1) Introdução (vv. 5-7)
2) Exortação inicial (vv. 8-9)
3) Desastres cósmicos (vv. 10-11)
4) Eventos que precederão o fim do mundo - cristãos serão perseguidos; (vv. 12-19); a destruição de Jerusalém (vv. 20-24).
5) Desastres cósmicos (vv. 25-33)
6) Exortação final (vv. 34-36)
7) Inclusão com 19, 47-48 (vv. 36-38)

Esse esquema mostra como, no texto, os eventos do fim do mundo são relacionados à destruição de Jerusalém, e assim sublinha a mensagem cristológica: a crise que Jerusalém enfrentou no ministério de Jesus é uma previsão da crise que Ele e a Sua mensagem, e especialmente a Sua vinda como o Filho do Homem, trarão a “todos aqueles que habitam a face de toda a terra” (v. 35).

Um termo que perpassa o texto a partir do v. 7 é “estas coisas”. Este termo muda de referências durante a passagem - da destruição do Templo para a destruição de Jerusalém para a destruição do mundo todo.

Os discípulos devem cuidar para não serem enganados por falsos Messias! E não devem impressionar-se com guerras, revoluções ou outros eventos estrondosos. Uma advertência que vale muito para os dias de hoje! É só lembrar algumas reações fundamentalistas diante dos eventos mais chocantes nos dias de hoje! Quantos falsos Messias, quanto pavor, quantos profetas de destruição! Mas não é ainda o fim.

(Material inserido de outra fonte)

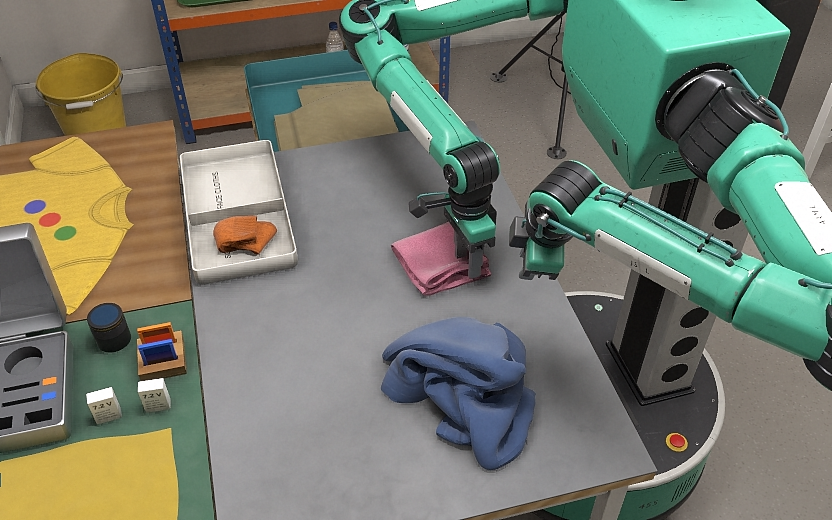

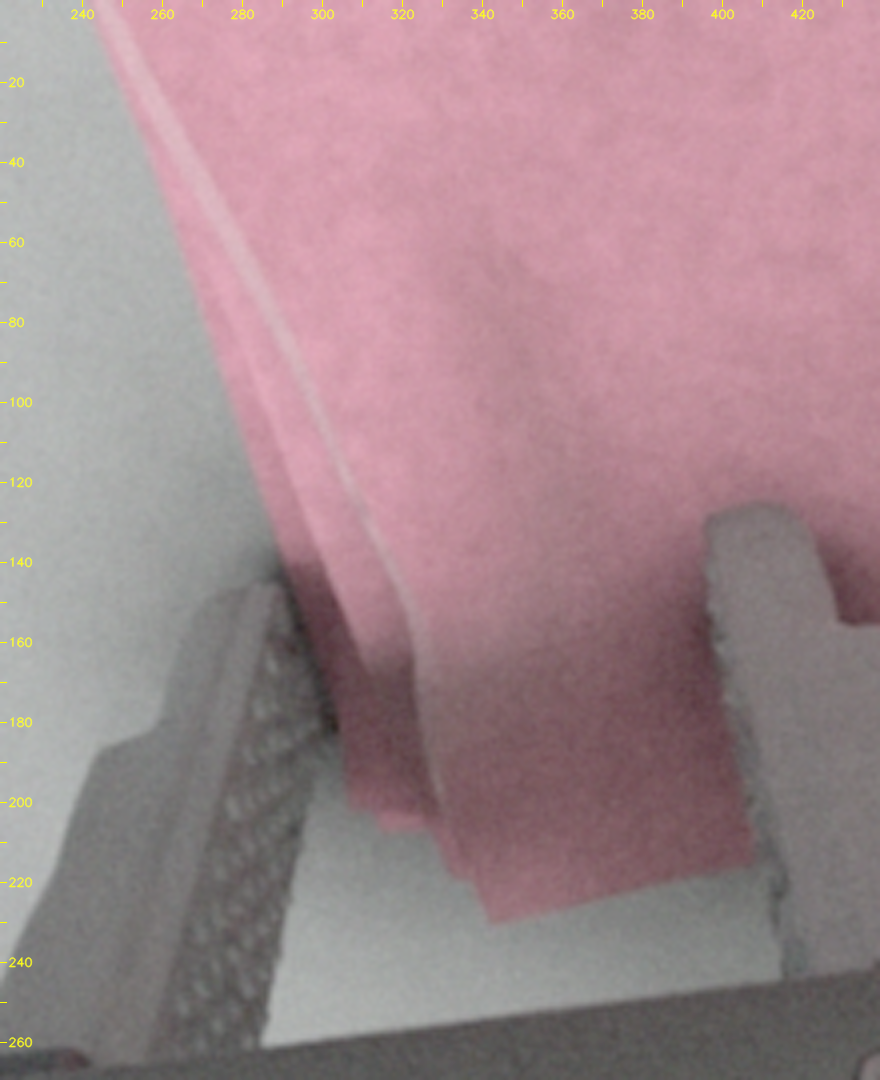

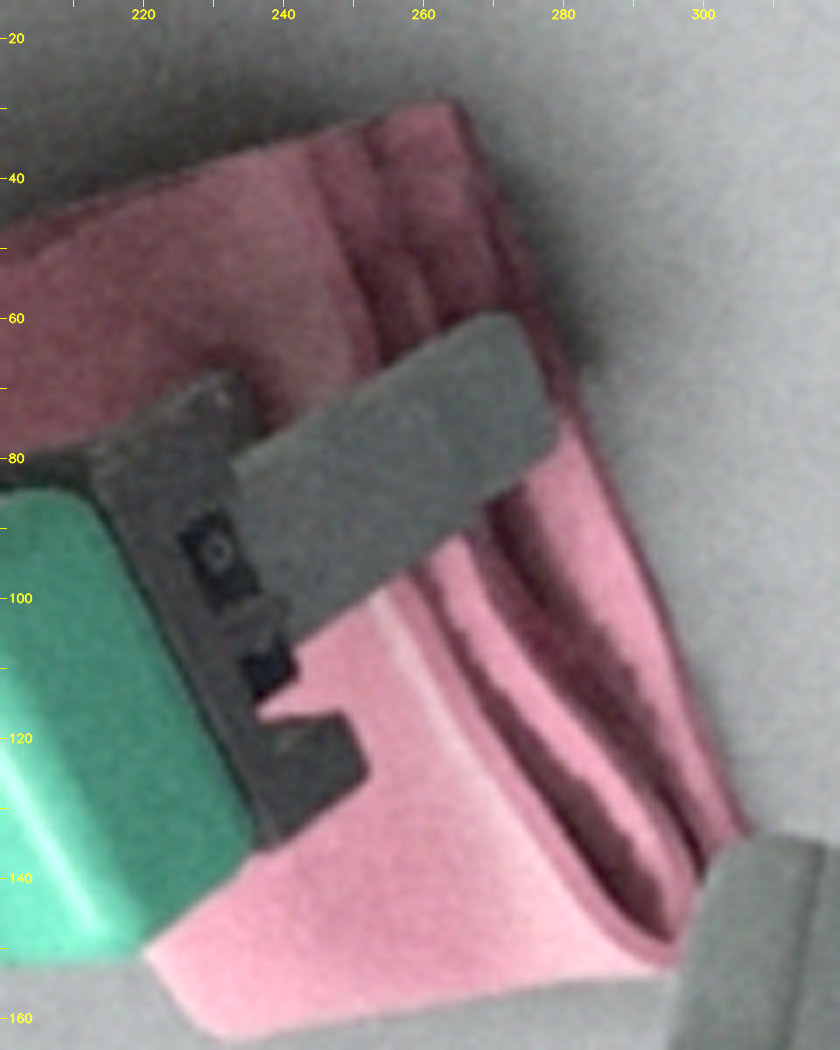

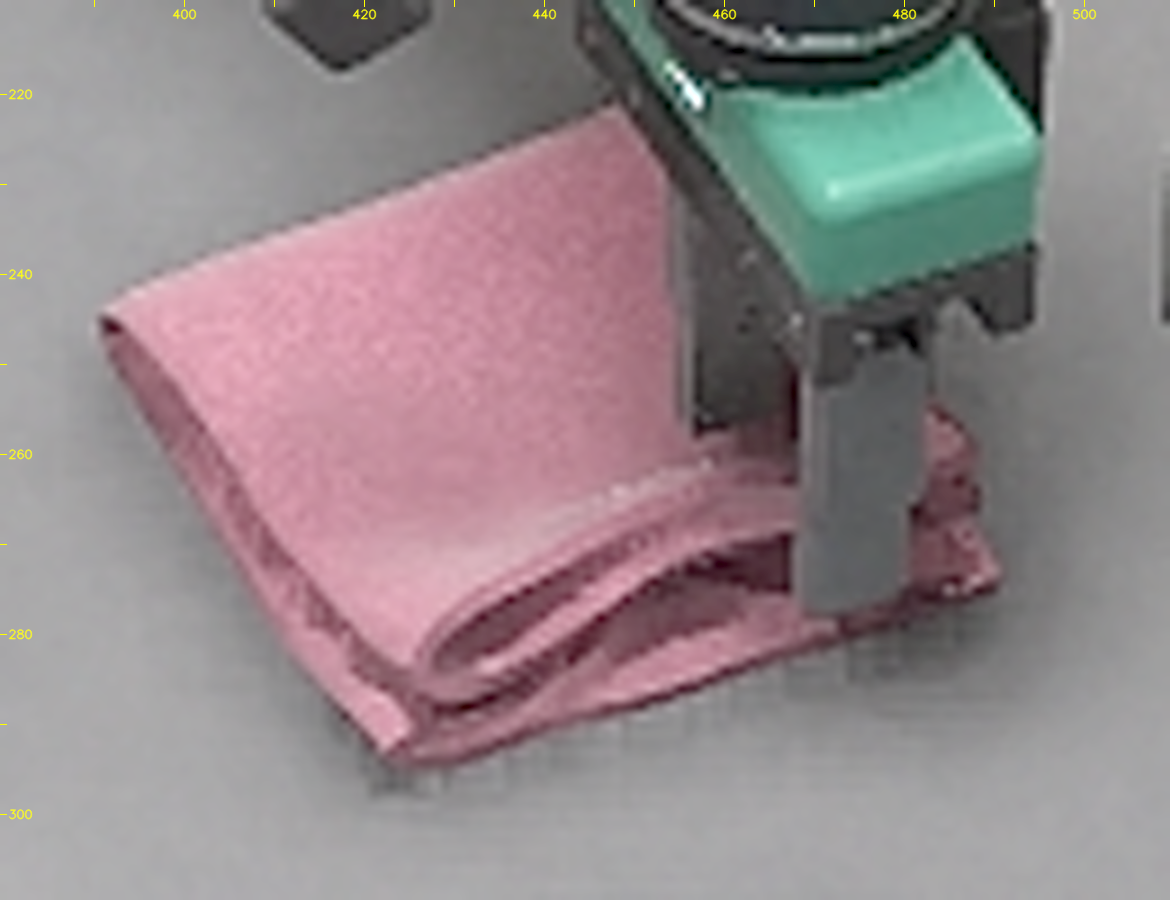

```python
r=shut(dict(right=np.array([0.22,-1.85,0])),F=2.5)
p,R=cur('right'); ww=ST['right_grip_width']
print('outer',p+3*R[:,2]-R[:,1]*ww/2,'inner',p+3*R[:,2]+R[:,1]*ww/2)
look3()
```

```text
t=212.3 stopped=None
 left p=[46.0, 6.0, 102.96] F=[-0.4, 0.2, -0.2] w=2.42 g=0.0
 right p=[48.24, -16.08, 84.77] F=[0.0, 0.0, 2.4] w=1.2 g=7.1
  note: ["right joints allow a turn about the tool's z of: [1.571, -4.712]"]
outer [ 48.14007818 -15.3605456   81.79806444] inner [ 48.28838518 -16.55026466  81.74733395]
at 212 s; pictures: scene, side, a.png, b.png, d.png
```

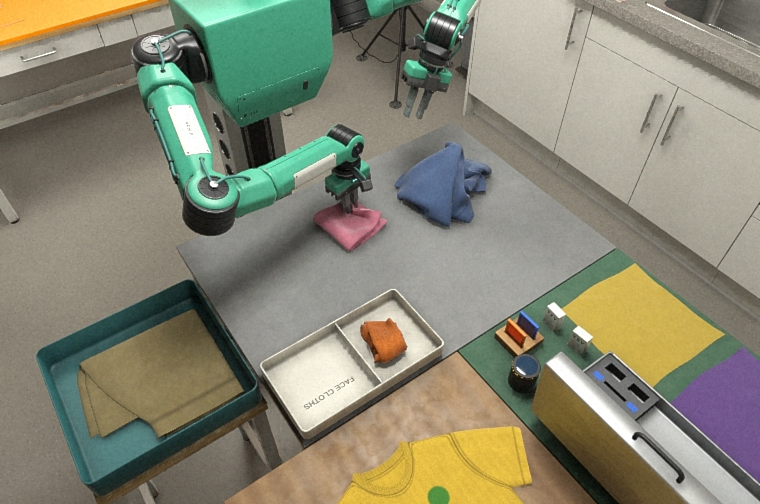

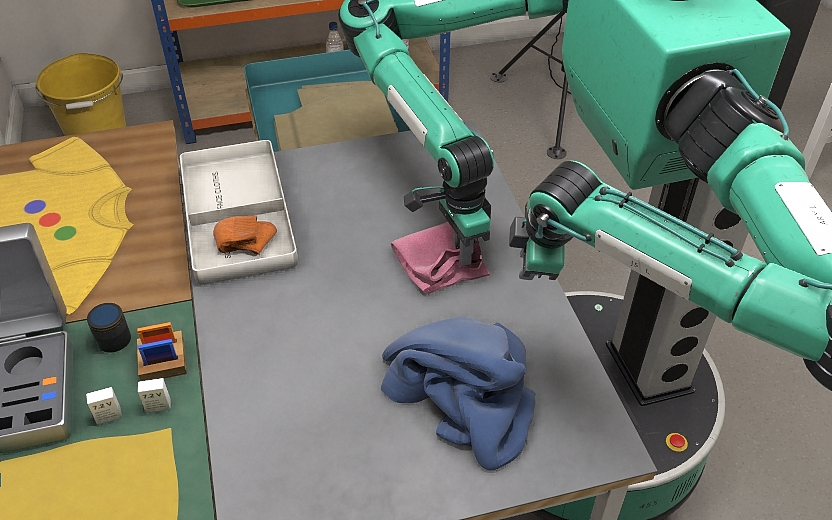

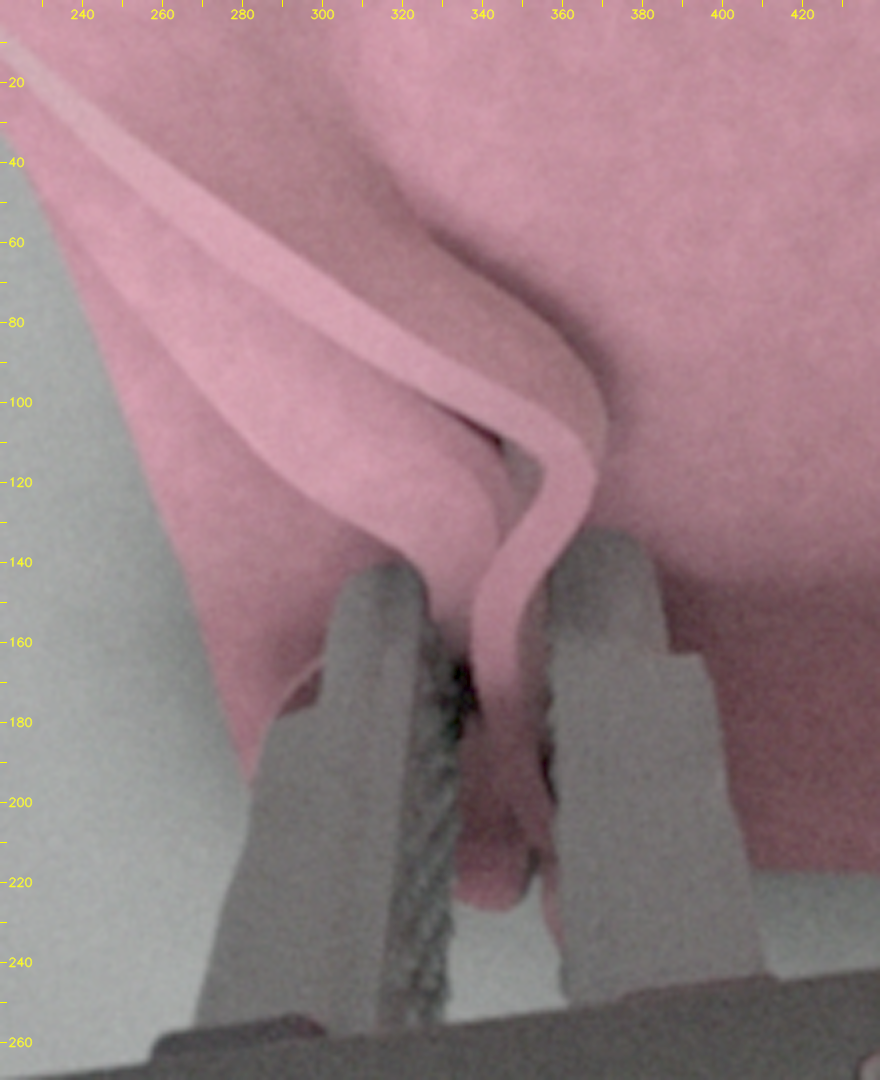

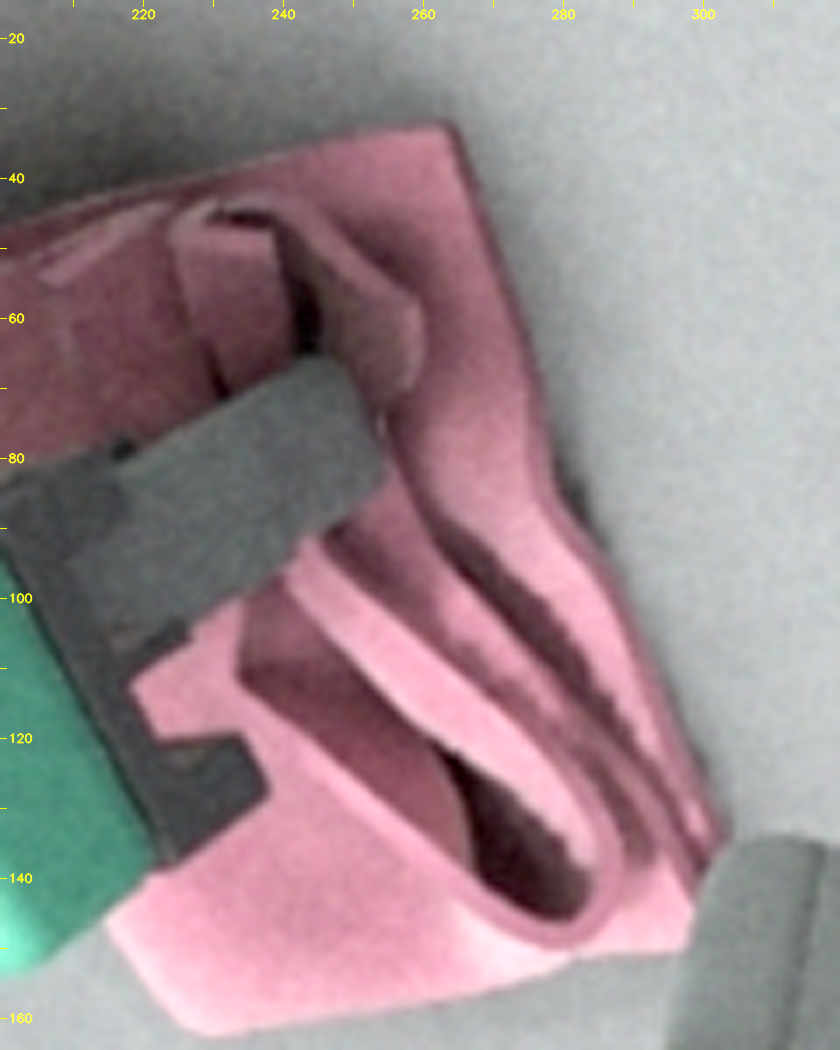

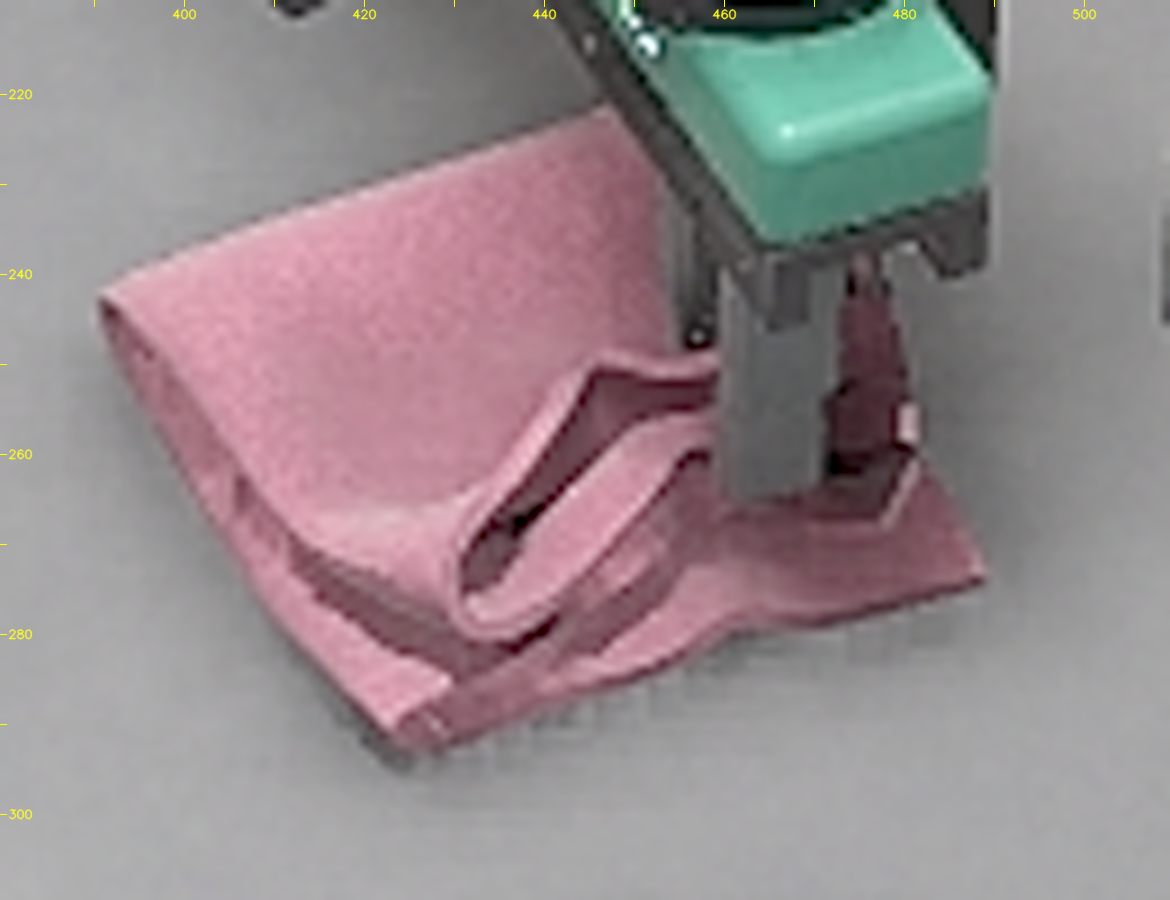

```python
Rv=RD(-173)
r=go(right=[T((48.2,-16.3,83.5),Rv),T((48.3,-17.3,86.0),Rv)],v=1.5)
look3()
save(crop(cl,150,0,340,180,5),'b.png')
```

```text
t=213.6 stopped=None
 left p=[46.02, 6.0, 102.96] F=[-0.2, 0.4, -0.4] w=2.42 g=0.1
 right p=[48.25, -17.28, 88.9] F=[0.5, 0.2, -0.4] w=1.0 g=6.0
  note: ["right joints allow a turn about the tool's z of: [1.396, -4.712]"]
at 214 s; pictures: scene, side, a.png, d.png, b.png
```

A partir de versículo 12, Jesus procura animar os seus discípulos, para que possam aguentar a perseguição futura (que na verdade já estava começando no tempo de Lucas). E a perseguição não viria somente da parte das autoridades do Império (a de Nero já tinha acontecido quase vinte anos antes, embora, na prática, limitada à cidade de Roma). Os próprios pais, parentes e amigos tornar-se-iam perseguidores. Realmente isso aconteceria a partir do ano 85, quando o judaísmo se reorganizou na forma rabínica, com o Sínodo de Jâmnia. A partir de então, crescia o racha entre cristãos-judeus e os judeus da linha farasaica, com os primeiros sendo expulsos da sinagoga, e vistos como traidores do seu povo, da sua herança, da sua fé já vista. Com certeza, no tempo de Lucas, muitos já estavam vacilando diante dessa situação de insegurança e perigo, e por isso o evangelista destaca tanto a exortação de Jesus à perseverança e confiança.

A situação nossa de hoje é bem diferente - nós não formamos uma minoria perseguida (no Brasil – mas a realidade é bem diferente para cristãos em vários países do Oriente, por exemplo)! Mas a mensagem permanece válida - ser cristão implica carregar a cruz! Não é possível servir Jesus e os valores desta sociedade consumista e excludente! Ser cristão é muitas vezes andar na contramão da sociedade, e acarreta necessariamente conflitos com um mundo regido por outros valores. Uma Igreja acomodada, que não incomoda a sociedade vigente, não seria Igreja do seguimento fiel de Jesus. (As falas e ações do atual Papa já estão incomodando muita gente, inclusive dentro da Igreja, pois demonstram que o seguimento de Jesus exige ações concretas que nos põe em choque com a sociedade dominante e questiona uma prática religiosa alienada e alienante!) Como é tentador buscar uma religião só de consolo e prática individual - uma religião que a sociedade até estimula, pois relega o Evangelho à esfera do íntimo, e tira dele a sua força transformadora. Lucas não nos deixa esquecer que a fé em Jesus é altamente perigosa, pois não se conforma com o mal, e por isso mesmo exige o seguimento de Jesus “no caminho” - até Jerusalém, a cruz - e a Ressurreição.